Chap 2 Wingit
"Mayang mau dibawa ke mana, Romo?" Langkah kecil gadis mungil itu terhenti. Dia terlihat sangat lelah menelusuri jauh ke dalam hutan. Napasnya terengah-engah, di tengah malam ini romonya kembali membangunkannya dan membawanya ke dalam hutan.
Ibunya yang tengah membawa sesajen berjongkok bermaksud untuk menggendong Mayang yang sudah kelelahan. Namun dengan isyarat mata, suaminya melarangnya. Suasana hutan sangatlah mencekam, bisa saja ada harimau atau makhluk buas lainnya memergoki mereka saat ini. Namun, seakan sudah terbiasa para hewan hutan ini pun, tak ada yang muncul. Suara burung gagak mengiringi perjalanan mereka. Sesekali raungan anjing hutan pun terdengar, membuat Mayang Sari bergidik ngeri.

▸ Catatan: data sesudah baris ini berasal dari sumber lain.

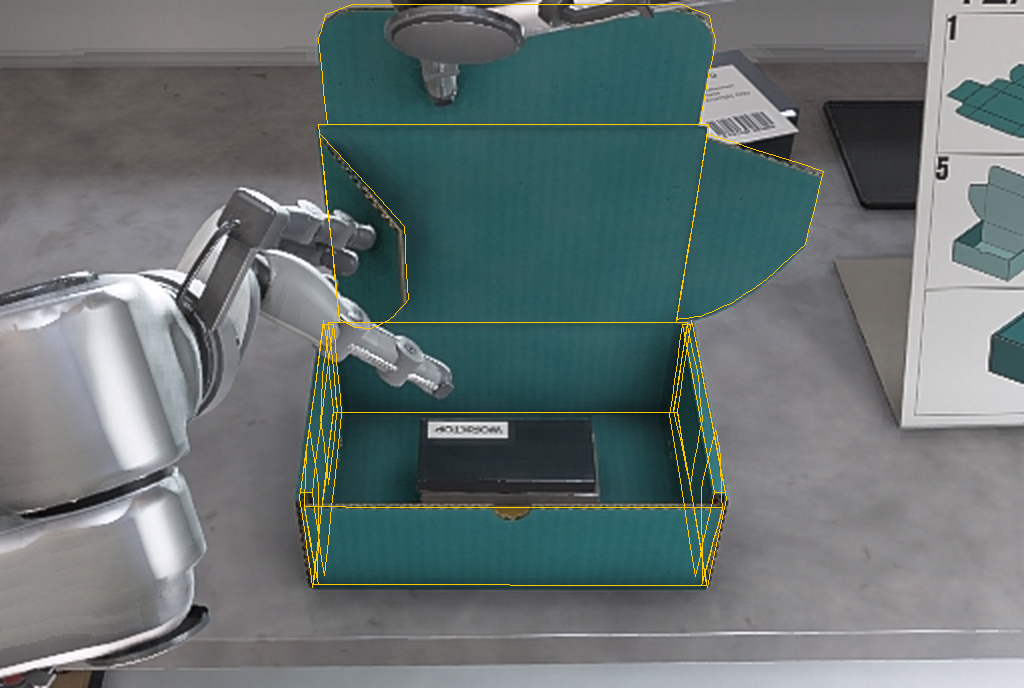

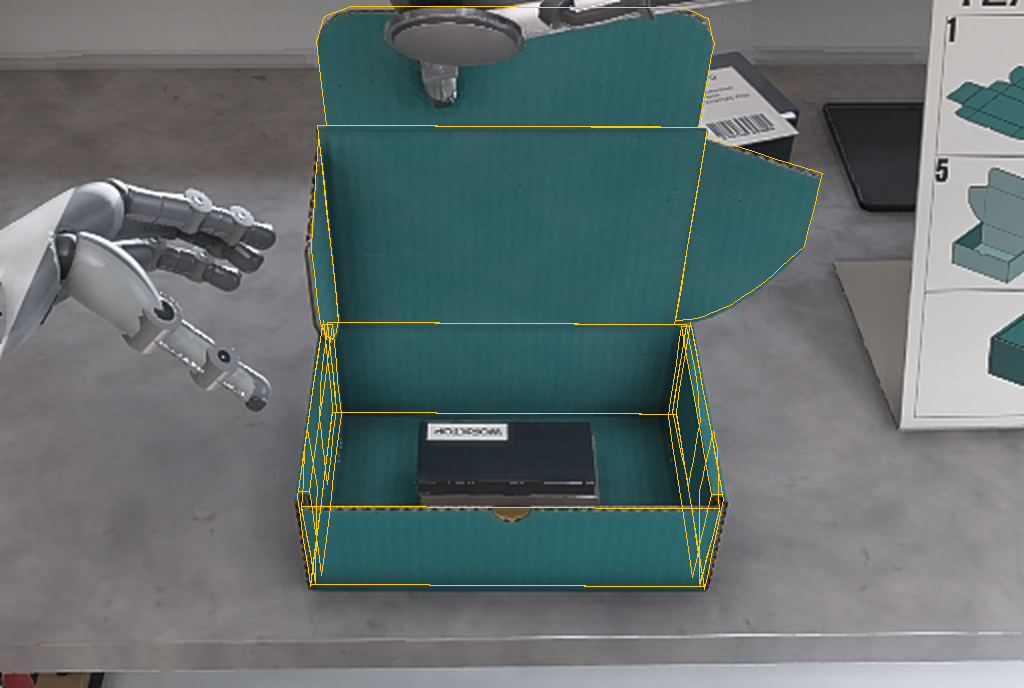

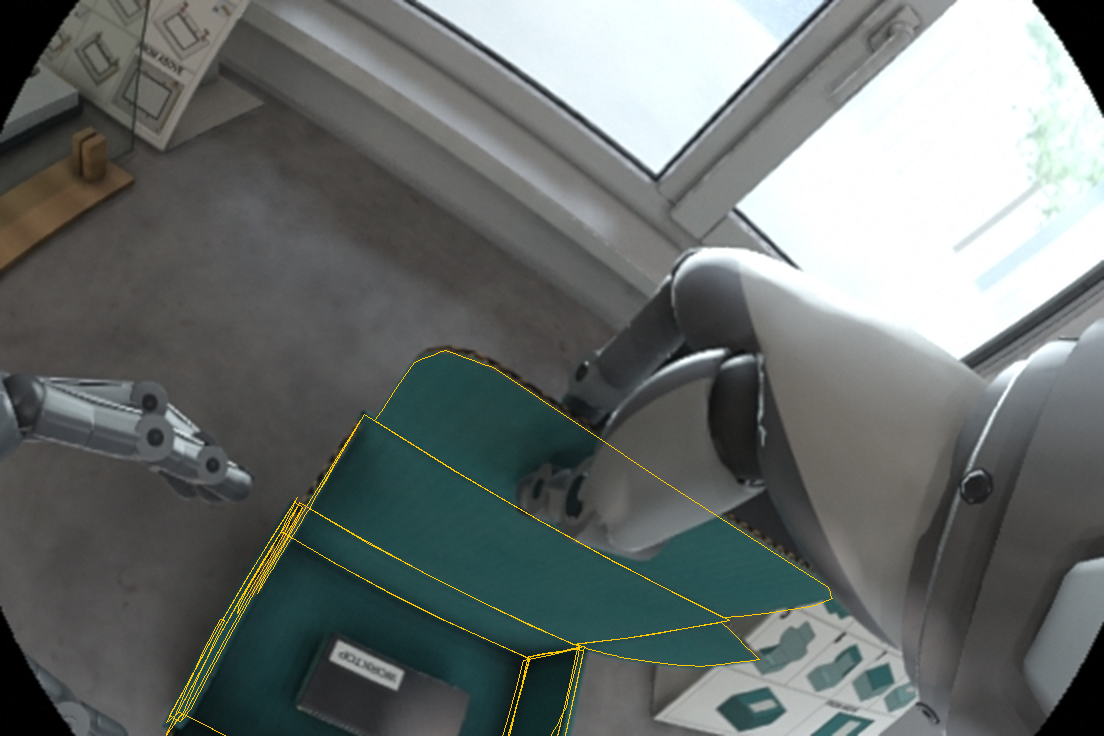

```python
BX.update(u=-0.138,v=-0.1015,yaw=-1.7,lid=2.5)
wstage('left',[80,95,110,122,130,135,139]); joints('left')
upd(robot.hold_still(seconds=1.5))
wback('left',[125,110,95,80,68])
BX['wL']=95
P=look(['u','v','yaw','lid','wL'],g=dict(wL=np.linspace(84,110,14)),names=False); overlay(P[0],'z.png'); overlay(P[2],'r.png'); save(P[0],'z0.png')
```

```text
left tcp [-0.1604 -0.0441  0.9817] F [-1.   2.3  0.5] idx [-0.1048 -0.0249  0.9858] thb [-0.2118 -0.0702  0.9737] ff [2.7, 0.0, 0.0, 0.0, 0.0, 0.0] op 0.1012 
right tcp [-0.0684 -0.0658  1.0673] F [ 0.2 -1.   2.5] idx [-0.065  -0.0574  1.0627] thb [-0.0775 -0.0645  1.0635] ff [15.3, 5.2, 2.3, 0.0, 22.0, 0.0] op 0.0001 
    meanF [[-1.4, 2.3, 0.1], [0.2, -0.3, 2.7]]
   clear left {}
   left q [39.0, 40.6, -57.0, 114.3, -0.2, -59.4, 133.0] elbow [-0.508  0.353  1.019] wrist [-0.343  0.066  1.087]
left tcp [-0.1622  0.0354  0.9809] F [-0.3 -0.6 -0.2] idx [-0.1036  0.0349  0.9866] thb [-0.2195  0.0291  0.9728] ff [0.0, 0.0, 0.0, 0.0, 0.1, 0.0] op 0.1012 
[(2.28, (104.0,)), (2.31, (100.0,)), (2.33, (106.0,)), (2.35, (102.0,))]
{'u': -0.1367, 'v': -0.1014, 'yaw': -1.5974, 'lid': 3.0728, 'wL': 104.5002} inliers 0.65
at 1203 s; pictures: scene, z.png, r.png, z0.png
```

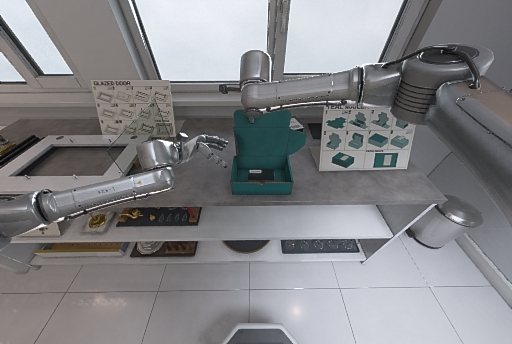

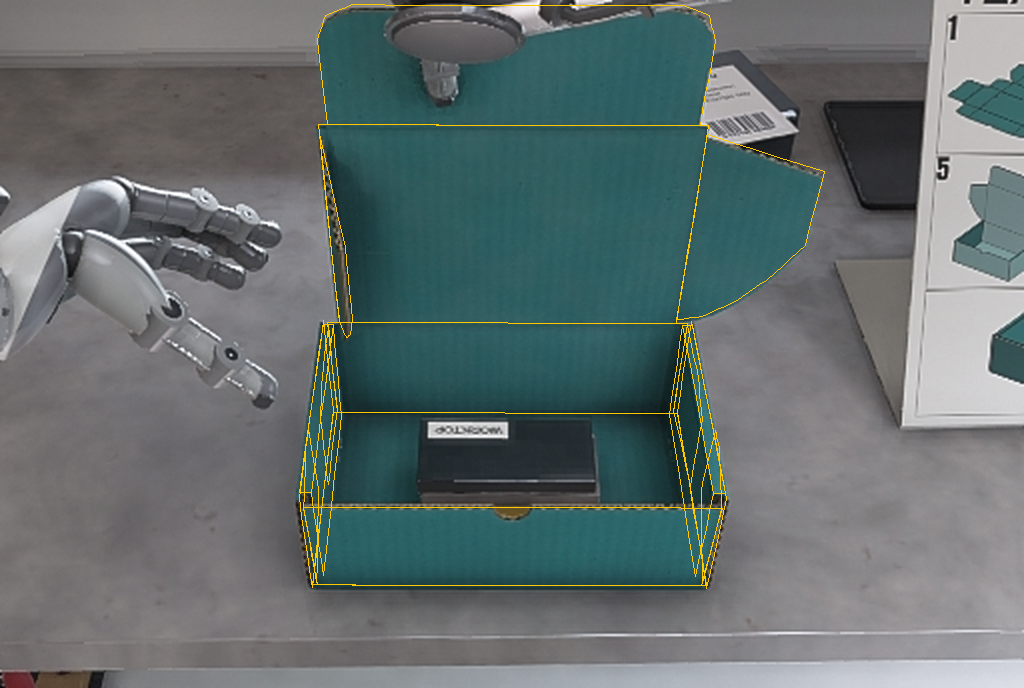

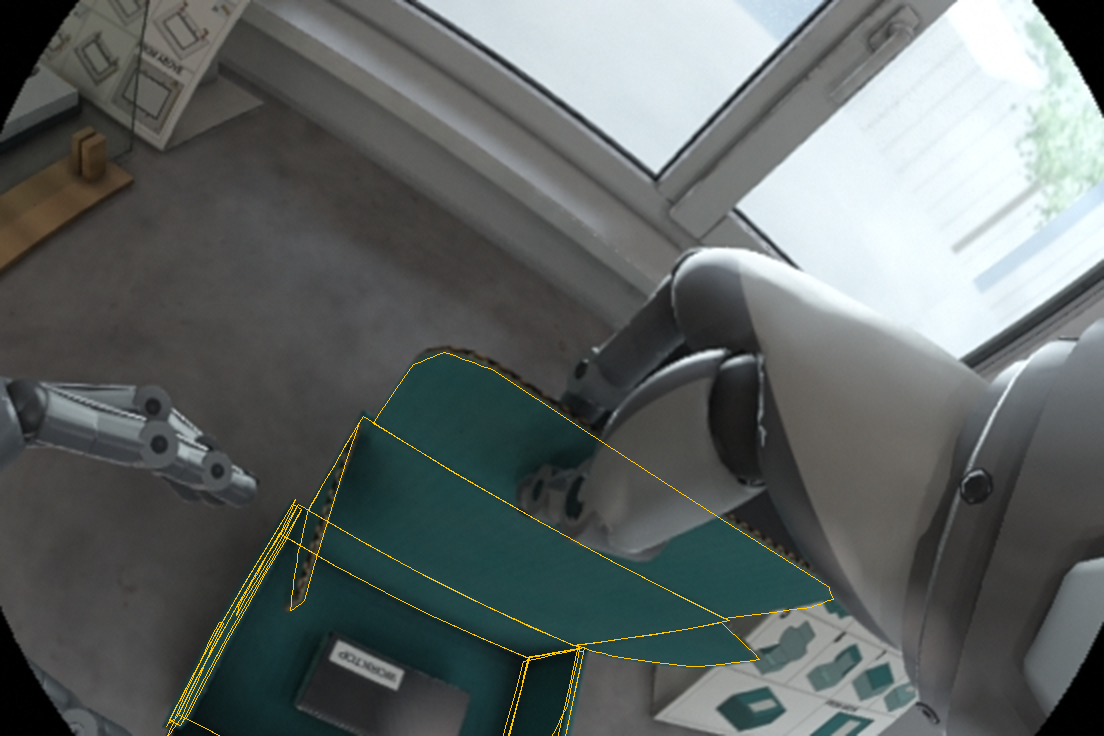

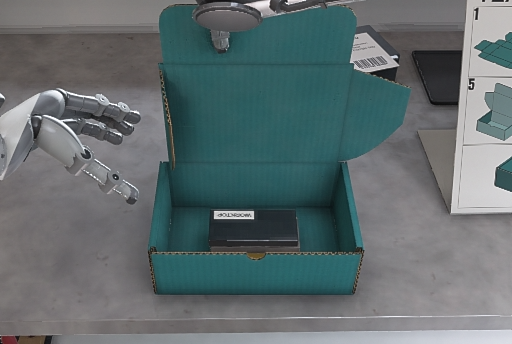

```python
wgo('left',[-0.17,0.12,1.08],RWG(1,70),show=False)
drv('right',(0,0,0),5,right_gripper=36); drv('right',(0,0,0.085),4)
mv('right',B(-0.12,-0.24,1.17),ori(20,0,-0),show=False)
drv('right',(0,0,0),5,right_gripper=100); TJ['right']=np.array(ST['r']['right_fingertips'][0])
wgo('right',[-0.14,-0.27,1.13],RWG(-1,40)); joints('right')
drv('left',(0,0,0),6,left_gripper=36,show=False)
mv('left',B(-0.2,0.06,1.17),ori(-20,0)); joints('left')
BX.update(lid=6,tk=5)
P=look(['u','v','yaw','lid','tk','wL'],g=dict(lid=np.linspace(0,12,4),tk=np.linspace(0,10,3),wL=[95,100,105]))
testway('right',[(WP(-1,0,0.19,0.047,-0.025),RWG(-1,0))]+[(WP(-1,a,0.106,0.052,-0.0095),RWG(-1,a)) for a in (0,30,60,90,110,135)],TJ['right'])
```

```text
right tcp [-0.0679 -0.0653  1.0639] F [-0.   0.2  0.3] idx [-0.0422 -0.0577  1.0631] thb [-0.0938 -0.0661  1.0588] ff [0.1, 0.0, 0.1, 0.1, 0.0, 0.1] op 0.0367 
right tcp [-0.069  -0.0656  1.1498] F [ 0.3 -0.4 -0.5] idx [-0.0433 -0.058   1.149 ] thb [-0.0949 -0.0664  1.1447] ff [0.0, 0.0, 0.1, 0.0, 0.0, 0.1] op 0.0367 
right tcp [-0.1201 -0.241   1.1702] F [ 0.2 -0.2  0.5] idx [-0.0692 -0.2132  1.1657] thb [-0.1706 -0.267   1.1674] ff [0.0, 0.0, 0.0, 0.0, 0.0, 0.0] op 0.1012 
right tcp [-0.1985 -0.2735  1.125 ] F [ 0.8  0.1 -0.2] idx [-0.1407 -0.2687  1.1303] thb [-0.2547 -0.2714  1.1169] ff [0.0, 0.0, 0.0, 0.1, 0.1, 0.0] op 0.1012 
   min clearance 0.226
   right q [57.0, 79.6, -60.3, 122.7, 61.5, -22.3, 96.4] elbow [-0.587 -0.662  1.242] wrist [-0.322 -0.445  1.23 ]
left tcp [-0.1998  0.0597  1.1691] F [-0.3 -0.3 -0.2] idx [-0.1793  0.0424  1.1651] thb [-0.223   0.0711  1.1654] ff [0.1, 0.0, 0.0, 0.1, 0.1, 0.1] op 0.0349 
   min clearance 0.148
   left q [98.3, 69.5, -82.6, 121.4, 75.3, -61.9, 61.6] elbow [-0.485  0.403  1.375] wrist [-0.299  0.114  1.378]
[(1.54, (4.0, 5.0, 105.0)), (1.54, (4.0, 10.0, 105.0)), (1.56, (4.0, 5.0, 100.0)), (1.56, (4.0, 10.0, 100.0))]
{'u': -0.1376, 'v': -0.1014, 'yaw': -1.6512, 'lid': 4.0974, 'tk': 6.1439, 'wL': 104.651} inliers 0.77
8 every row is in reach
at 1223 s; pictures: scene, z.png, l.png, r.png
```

Baju serba hitam, dan berbagai jenis tengkorak kepala yang mengalungi leher. Mata yang dikelilingi lingkaran hitam serta kumis tebal itu menatap tajam Mayang. Ayam berkokok, hari siang. Segala keinginan dan impiannya akan tercapai sebentar lagi. Ya, setelah anaknya menjadi seorang pengantin demit hutan Lawu ini. Semua itu akan tercapai kelak jika Mayang sari sudah beranjak remaja.
"Kita sudah sampai."
Lagi-lagi, romonya membawanya ke tempat menakutkan ini. Sebuah pohon beringin besar yang dikelilingi sajen dan obor untuk menerangi tempat itu. Tempat ini adalah tempat bersemedi dan tempat pemujaan demit hutan Lawu.
"Mayang takut, Romo." Wajah Mayang Sari terlihat pucat pasi.
Entah apa yang akan diperintahkan romo kali ini. Tiap malam satu suro, romonya akan mengajaknya pergi ke hutan tengah malam untuk mengikuti sebuah ritual aneh. Jika dulu, dia diperintahkan untuk membawa sesajen dan mengelilingi pohon itu, kali ini romonya meminta ibunya untuk melucuti seluruh pakaiannya dan memikul nampan berisi sajen, berjalan mengelilingi tempat pemujaan.
Dingin menusuk setiap senti tulangnya. Tanpa sehelai kain pun yang melindungi kulitnya, dia berjalan tertatih-tatih sembari menggigil, menahan dingin yang hampir mengebaskan jari jemarinya.
Wajahnya semakin pucat, kulitnya pun sudah hampir berganti warna akibat dingin yang semakin menusuk. Mayang Sari menghentikan langkahnya saat sebuah cairan merah keluar dari hidungnya, dia pun terjatuh dan tak sadarkan diri.
Ketika Mayang sari membuka matanya dia sudah berada di kamarnya. Aroma kemenyan terasa lebih menyengat dari biasanya. Dia menengok ke bawah ranjangnya. Tepat sekali, ibunya pasti membakar kemenyan lebih banyak dari biasanya.
Suara decitan pintu terdengar, seorang wanita masuk membawa nampan berisi makanan. Sepiring kue serabi serta semangkuk kembang melati serta air teh hangat dan ... kemenyan.
Mayang sari memang sejak kecil senang memakan kembang melati namun, sangat tidak suka dengan aroma kemenyan. Walau sudah terbiasa namun, entah mengapa tetap saja dia tak suka dengan aroma benda itu.
Sudah berkali-kali dia protes pada ibunya untuk mengurangi sedikit agar aromanya tak begitu menyengat. Namun, ibunya hanya terdiam dan tak menjawab permintaannya itu. Ibunya adalah teman satu-satunya bagi Mayang. Tempat meluap kan keluh kesahnya. Walau ibunya tak pernah menjawab segala pertanyaannya dan tak pernah tersenyum padanya, namun dia sangat menyayangi ibunya.
Ibunya sangat patuh pada perintah romo. Dia sama sekali tak pernah membantah atau bahkan memotong ucapan romo. Tiap romo marah dengan kelakuan Mayang, ibunya hanya bersujud dan bersimpuh meminta ampun di kaki romo. Dulu pernah sekali romo memergoki ibunya membawa dia keluar rumah. Saat itulah ibunya dicambuk sampai seratus kali dengan rotan. Mayang Sari hanya dapat menangis melihat ibunya disiksa sedemikian sadisnya.
Berkali-kali romonya mengatakan jika kelak Mayang Sari melakukan seperti ibunya makan dia juga akan dihukum.